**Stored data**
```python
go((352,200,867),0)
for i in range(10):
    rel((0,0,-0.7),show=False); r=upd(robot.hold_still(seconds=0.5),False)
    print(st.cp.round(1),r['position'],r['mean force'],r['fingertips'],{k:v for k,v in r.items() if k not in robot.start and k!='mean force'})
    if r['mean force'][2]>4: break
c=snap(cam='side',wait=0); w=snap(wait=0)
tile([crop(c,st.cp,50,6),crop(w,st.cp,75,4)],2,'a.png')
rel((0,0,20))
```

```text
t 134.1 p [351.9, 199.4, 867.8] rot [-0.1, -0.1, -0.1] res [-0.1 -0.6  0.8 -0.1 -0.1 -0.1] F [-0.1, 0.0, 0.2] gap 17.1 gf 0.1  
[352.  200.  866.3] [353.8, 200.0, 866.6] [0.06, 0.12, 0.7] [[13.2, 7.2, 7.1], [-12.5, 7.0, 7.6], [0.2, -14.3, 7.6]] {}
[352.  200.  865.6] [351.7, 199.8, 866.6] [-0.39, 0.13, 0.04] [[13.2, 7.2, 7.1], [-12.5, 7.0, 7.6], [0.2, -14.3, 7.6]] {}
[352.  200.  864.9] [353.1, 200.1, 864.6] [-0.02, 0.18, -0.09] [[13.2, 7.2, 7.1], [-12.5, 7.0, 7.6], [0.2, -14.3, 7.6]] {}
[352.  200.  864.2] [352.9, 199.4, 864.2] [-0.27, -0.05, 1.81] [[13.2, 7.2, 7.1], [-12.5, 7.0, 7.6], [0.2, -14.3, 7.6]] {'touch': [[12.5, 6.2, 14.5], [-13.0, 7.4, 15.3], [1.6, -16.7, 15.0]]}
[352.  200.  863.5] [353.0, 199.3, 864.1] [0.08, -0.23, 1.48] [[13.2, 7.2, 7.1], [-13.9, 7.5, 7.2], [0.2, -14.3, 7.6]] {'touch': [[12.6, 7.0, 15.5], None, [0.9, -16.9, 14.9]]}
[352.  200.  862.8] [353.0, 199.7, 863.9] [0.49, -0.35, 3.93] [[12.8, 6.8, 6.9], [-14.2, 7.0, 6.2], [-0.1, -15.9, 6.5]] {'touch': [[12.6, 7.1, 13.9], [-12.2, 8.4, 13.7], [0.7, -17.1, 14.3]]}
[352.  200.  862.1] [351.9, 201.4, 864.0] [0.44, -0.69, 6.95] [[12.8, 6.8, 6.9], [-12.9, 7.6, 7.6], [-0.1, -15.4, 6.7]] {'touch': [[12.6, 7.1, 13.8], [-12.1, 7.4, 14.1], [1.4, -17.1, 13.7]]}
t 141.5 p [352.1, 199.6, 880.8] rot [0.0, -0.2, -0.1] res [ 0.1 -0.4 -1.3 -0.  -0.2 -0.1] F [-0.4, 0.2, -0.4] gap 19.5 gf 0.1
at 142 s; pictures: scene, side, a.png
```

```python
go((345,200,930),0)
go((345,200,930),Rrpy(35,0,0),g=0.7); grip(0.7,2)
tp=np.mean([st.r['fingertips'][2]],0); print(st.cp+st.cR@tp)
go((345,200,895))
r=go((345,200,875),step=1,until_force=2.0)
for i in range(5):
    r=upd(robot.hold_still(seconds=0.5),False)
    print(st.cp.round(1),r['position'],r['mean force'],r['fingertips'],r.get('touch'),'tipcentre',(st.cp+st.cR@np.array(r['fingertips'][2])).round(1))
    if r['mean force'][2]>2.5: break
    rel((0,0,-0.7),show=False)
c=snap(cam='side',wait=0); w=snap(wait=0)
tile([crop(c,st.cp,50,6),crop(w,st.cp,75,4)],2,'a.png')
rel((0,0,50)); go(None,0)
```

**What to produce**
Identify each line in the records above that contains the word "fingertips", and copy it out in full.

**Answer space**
    print(st.cp.round(1),r['position'],r['mean force'],r['fingertips'],{k:v for k,v in r.items() if k not in robot.start and k!='mean force'})
tp=np.mean([st.r['fingertips'][2]],0); print(st.cp+st.cR@tp)
    print(st.cp.round(1),r['position'],r['mean force'],r['fingertips'],r.get('touch'),'tipcentre',(st.cp+st.cR@np.array(r['fingertips'][2])).round(1))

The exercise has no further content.